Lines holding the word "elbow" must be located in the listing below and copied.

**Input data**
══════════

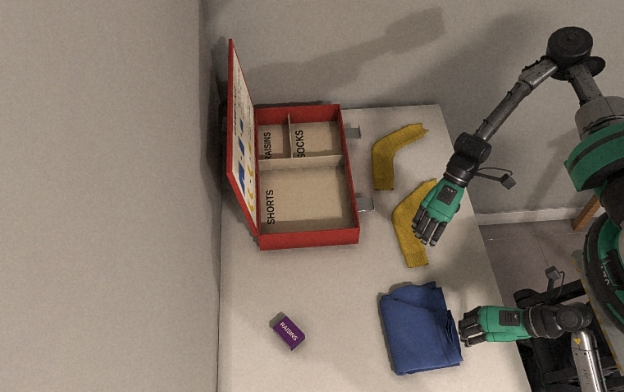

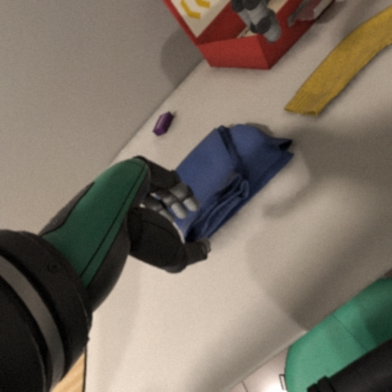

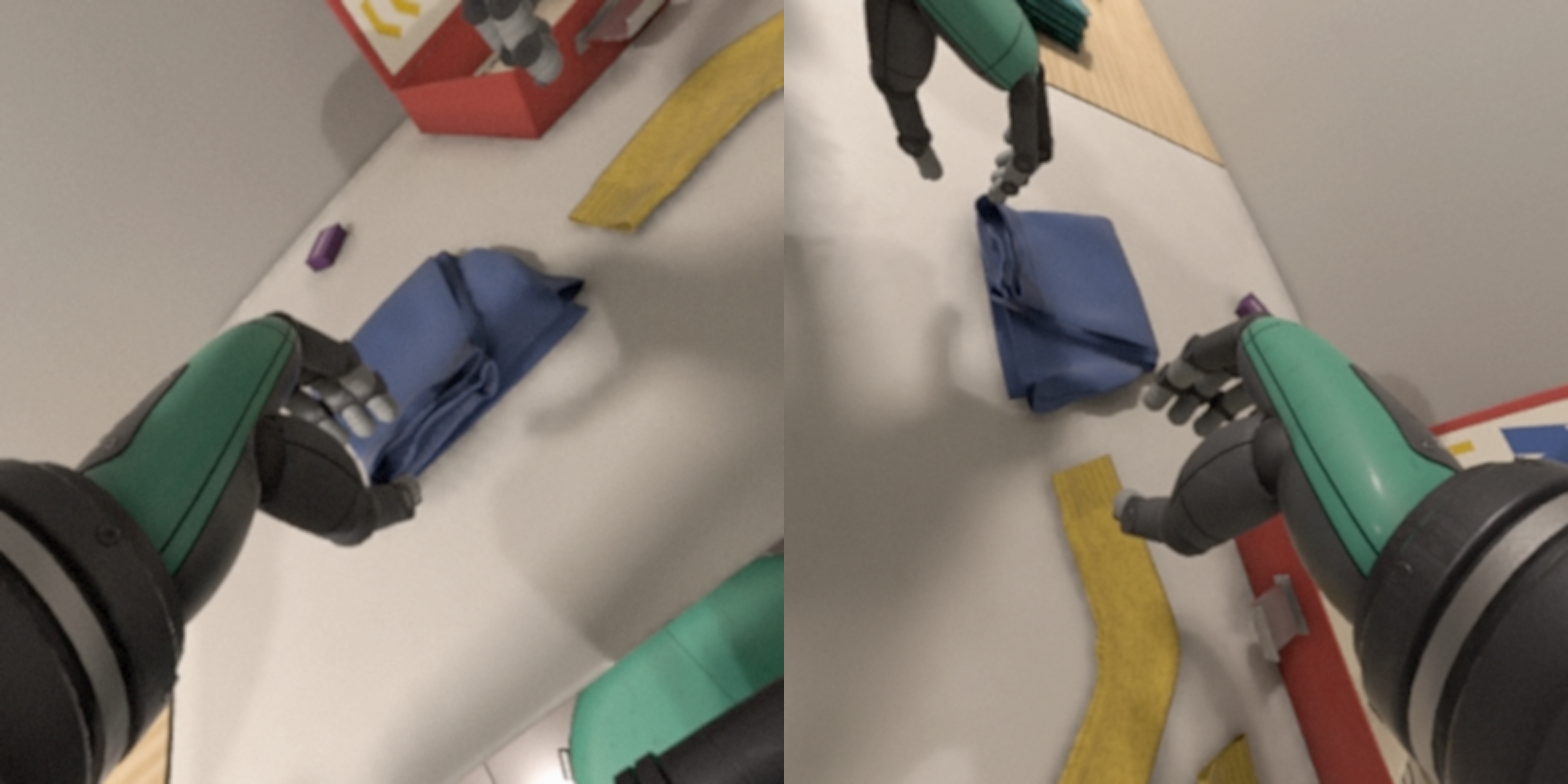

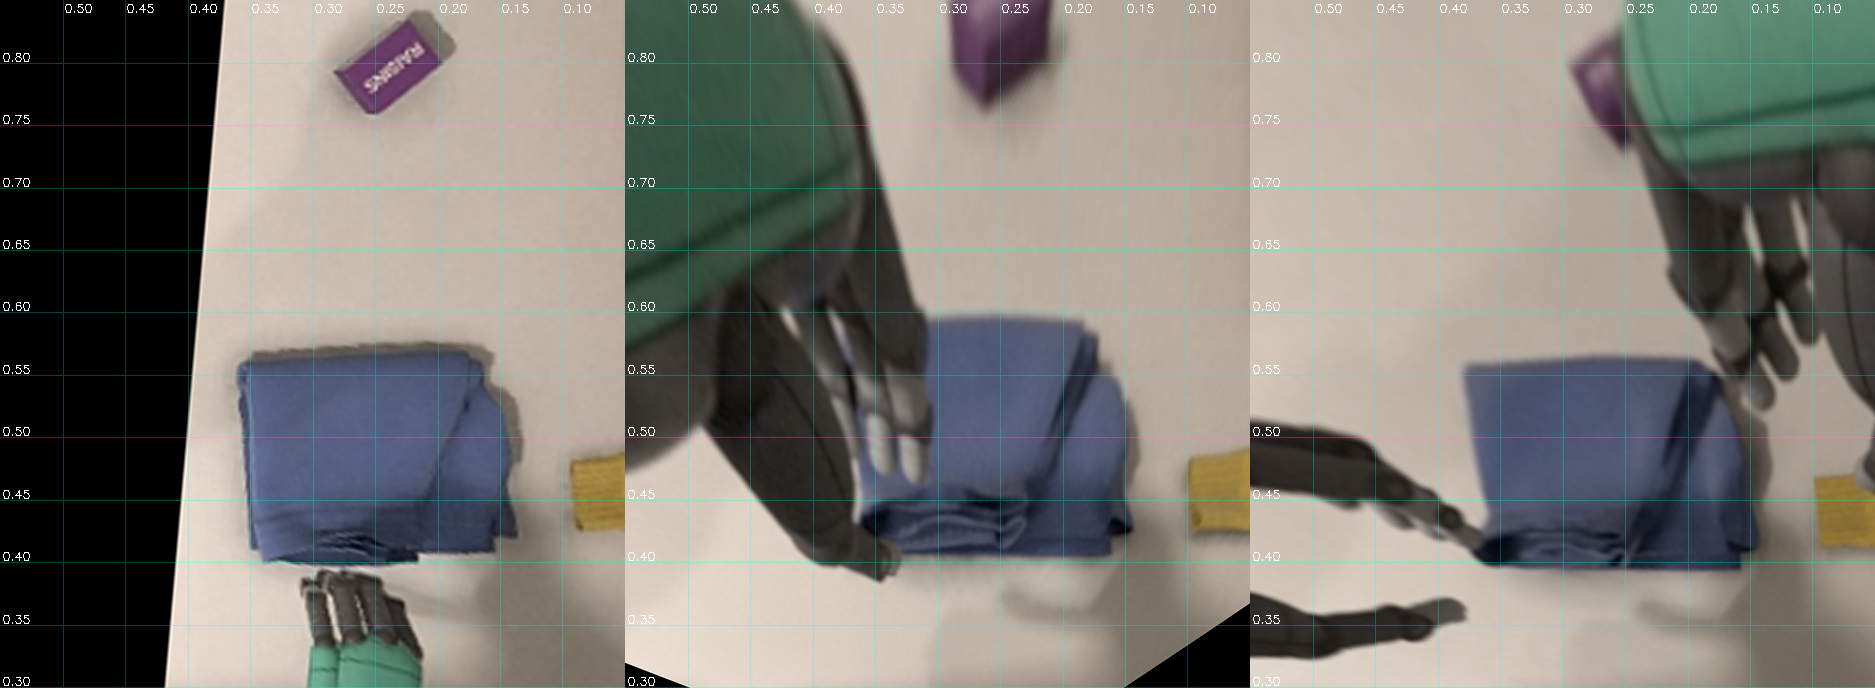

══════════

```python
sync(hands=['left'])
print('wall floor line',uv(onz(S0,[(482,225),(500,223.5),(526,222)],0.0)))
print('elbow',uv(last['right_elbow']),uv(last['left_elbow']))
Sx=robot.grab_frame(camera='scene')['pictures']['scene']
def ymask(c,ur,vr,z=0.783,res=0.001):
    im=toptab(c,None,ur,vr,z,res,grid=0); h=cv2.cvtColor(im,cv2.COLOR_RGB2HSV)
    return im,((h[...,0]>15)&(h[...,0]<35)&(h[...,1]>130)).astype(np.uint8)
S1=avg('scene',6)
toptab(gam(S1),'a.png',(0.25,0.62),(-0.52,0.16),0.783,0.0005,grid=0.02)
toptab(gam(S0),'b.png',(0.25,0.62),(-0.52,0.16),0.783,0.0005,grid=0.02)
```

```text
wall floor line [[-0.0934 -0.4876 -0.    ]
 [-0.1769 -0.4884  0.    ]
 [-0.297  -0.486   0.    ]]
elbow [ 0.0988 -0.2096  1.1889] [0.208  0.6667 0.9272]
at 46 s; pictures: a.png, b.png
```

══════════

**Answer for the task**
print('elbow',uv(last['right_elbow']),uv(last['left_elbow']))
elbow [ 0.0988 -0.2096  1.1889] [0.208  0.6667 0.9272]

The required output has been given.